MMEditing supports multiple tasks, each of which has different settings. Fortunately, their customization is similar. Here, we use a super-resolution model, BasicVSR, as an example in this tutorial. You will be able to define your model based on your own needs after this tutorial.

We first need to create BasicVSR in mmedit/models/restorers/basicvsr.py .

from ..registry import MODELS
from .basic_restorer import BasicRestorer

@MODELS.register_module()
class BasicVSR(BasicRestorer):

    def __init__(self,
                 generator,
                 pixel_loss,
                 train_cfg=None,
                 test_cfg=None,
                 pretrained=None):
        super().__init__(generator, pixel_loss, train_cfg, test_cfg,
                         pretrained)

        # fix pre-trained networks
        self.fix_iter = train_cfg.get('fix_iter', 0) if train_cfg else 0
        self.is_weight_fixed = False

        # count training steps
        self.register_buffer('step_counter', torch.zeros(1))

Model Argument

The values of these arguments are taken from the configuration file. Let’s have a glance at the model part in the configuration file, you can find the complete config at configs/restorers/basicvsr/basicvsr_reds4.py .

model = dict(
    type='BasicVSR',
    generator=dict(
        type='BasicVSRNet',
        mid_channels=64,
        num_blocks=30,
        spynet_pretrained='https://download.openmmlab.com/mmediting/restorers/'
        'basicvsr/spynet_20210409-c6c1bd09.pth'),
    pixel_loss=dict(type='CharbonnierLoss', loss_weight=1.0, reduction='mean'))
train_cfg = dict(fix_iter=5000)
test_cfg = dict(metrics=['PSNR', 'SSIM'], crop_border=0)

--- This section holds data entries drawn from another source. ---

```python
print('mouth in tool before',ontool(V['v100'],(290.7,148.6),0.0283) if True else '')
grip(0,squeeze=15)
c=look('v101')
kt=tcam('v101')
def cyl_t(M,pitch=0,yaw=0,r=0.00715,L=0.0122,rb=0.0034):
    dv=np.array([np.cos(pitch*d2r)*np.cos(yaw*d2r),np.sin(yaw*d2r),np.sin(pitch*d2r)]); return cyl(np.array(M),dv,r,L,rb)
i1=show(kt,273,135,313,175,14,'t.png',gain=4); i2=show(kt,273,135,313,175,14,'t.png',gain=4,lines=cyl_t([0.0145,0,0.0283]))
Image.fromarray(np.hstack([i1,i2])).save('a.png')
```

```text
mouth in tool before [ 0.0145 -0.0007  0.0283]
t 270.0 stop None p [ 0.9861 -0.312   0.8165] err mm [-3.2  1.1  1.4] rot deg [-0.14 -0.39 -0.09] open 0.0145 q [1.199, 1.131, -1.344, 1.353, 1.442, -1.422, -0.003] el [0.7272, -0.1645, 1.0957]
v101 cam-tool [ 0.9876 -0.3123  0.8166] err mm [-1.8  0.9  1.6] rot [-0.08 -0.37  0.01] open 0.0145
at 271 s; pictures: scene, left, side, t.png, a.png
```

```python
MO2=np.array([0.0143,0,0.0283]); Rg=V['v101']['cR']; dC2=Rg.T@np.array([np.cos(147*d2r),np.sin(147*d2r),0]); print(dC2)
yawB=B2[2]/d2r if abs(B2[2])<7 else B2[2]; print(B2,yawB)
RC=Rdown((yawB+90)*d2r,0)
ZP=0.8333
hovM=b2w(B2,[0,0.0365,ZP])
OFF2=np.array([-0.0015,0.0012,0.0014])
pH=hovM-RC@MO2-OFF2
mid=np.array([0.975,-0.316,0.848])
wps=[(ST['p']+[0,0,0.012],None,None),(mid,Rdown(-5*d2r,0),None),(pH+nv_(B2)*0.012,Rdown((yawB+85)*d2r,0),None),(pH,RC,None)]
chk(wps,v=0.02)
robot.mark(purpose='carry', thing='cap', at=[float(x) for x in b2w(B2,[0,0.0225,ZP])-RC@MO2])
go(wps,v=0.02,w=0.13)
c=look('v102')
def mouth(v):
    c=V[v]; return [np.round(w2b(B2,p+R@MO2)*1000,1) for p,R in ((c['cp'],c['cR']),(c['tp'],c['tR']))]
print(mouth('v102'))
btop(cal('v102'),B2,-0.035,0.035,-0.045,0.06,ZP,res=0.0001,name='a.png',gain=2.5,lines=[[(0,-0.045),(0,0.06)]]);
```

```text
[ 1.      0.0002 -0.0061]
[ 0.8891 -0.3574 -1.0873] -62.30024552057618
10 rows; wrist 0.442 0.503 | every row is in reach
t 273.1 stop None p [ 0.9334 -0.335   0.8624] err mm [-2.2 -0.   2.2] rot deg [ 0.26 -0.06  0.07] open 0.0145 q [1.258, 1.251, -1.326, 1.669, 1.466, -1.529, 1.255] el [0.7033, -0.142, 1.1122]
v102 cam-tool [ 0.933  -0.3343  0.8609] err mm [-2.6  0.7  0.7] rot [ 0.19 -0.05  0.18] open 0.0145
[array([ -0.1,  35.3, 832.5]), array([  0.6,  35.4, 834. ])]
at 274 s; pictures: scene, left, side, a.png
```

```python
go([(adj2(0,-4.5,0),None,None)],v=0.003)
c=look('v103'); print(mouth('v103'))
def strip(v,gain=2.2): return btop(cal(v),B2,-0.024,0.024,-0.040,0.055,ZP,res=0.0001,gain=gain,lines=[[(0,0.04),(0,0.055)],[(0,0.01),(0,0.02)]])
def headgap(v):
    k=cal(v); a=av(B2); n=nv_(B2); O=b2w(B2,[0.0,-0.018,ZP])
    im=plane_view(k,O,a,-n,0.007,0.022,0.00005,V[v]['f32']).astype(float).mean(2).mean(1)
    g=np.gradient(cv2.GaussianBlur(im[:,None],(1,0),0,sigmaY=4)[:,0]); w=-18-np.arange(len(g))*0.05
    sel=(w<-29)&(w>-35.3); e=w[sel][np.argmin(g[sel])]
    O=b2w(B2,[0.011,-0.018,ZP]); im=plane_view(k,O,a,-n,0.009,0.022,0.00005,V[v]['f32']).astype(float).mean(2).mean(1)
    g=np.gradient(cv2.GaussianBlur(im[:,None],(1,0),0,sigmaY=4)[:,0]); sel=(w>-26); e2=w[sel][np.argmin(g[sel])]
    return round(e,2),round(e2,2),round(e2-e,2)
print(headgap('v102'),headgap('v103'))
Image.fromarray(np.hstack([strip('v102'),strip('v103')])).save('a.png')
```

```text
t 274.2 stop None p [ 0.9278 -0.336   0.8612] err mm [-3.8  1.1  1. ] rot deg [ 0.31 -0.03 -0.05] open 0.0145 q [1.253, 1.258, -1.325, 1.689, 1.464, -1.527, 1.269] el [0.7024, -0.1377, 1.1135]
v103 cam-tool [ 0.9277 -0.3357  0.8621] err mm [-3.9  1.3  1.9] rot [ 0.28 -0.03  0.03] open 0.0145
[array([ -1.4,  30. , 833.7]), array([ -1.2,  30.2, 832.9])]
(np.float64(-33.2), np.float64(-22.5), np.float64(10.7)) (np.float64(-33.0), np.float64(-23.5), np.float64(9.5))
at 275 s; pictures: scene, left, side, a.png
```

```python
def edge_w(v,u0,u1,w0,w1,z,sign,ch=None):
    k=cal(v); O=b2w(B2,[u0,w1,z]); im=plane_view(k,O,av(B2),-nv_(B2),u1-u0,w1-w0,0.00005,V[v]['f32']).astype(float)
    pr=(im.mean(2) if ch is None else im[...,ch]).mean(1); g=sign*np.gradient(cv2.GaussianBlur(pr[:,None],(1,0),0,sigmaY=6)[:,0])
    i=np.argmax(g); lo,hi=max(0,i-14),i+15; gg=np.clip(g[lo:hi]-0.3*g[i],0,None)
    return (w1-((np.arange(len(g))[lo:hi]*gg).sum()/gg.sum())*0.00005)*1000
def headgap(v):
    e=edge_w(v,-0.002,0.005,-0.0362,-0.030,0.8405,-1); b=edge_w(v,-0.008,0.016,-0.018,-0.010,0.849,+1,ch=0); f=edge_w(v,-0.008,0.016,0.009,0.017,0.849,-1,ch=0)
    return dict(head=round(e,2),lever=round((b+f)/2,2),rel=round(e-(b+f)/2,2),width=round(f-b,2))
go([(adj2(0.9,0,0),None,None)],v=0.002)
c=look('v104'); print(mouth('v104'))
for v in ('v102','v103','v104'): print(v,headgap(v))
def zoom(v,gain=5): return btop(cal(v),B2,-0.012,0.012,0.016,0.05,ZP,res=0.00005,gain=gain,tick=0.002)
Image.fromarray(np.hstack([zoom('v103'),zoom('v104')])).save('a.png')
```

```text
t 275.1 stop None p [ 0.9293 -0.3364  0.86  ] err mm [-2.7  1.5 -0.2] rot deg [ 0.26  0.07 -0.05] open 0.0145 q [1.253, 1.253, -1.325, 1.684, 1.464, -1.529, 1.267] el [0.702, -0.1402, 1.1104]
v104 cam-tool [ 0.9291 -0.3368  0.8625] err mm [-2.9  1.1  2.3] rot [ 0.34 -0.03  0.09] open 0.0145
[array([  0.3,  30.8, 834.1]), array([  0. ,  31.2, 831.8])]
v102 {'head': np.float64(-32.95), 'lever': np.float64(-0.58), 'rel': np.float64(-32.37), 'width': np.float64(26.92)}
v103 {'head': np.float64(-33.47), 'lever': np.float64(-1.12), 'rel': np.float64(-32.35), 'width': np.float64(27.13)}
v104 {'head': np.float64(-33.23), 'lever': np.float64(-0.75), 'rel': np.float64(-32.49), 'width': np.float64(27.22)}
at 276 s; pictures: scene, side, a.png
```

We will now go through them one by one.

generator

generator specifies the network architecture, which is called backbone in MMEditing. The definition of the backbone is straightforward, but there is one thing that needs our attention.

Defining Backbone

Create a new file mmedit/models/backbones/basicvsr_net.py . The definition is standard. Please do make sure the line @BACKBONES.register_module() is added for all modules you would like to use.

import torch.nn as nn

from ..builder import BACKBONES

@BACKBONES.register_module()
class BasicVSRNet(nn.Module):

    def __init__(self, mid_channels, num_blocks, spynet_pretrained):
        pass

    def forward(self, x):
        pass

Importing Module

This is the part we need to be careful. We need to add the following line to mmedit/models/backbones/__init__.py to use the defined backbone.

from .basicvsr_net import BasicVSRNet

Specification in Configuration File

Given the above model, the specification in the configuration file is straightforward. We see that the argument type is just the name of the backbone, and other arguments correspond to that in the backbone.

generator=dict(
    type='BasicVSRNet',
    mid_channels=64,
    num_blocks=30,
    spynet_pretrained='https://download.openmmlab.com/mmediting/restorers/'
    'basicvsr/spynet_20210409-c6c1bd09.pth')

pixel_loss

pixel_loss refers to the loss used in BasicVSR. The specification of the loss is similar to that of the backbone.

Defining Loss

Let’s use Charbonnier loss as an example. We first define the loss in mmedit/models/losses/pixelwise_loss.py . The decorator masked_loss enables the loss to be weighted and masked for each element. Again, do make sure that the line @LOSSES.register_module() is included.

from ..registry import LOSSES
from .utils import masked_loss

@masked_loss
def charbonnier_loss(pred, target, eps=1e-12):
    return torch.sqrt((pred - target)**2 + eps)

@LOSSES.register_module()
class CharbonnierLoss(nn.Module):
    def __init__(self,
                 loss_weight=1.0,
                 reduction='mean',
                 sample_wise=False,
                 eps=1e-12):
        super().__init__()
        if reduction not in ['none', 'mean', 'sum']:
            raise ValueError(f'Unsupported reduction mode: {reduction}. '
                             f'Supported ones are: {_reduction_modes}')

        self.loss_weight = loss_weight
        self.reduction = reduction
        self.sample_wise = sample_wise
        self.eps = eps

    def forward(self, pred, target, weight=None, **kwargs):
        return self.loss_weight * charbonnier_loss(
            pred,
            target,
            weight,
            eps=self.eps,
            reduction=self.reduction,
            sample_wise=self.sample_wise)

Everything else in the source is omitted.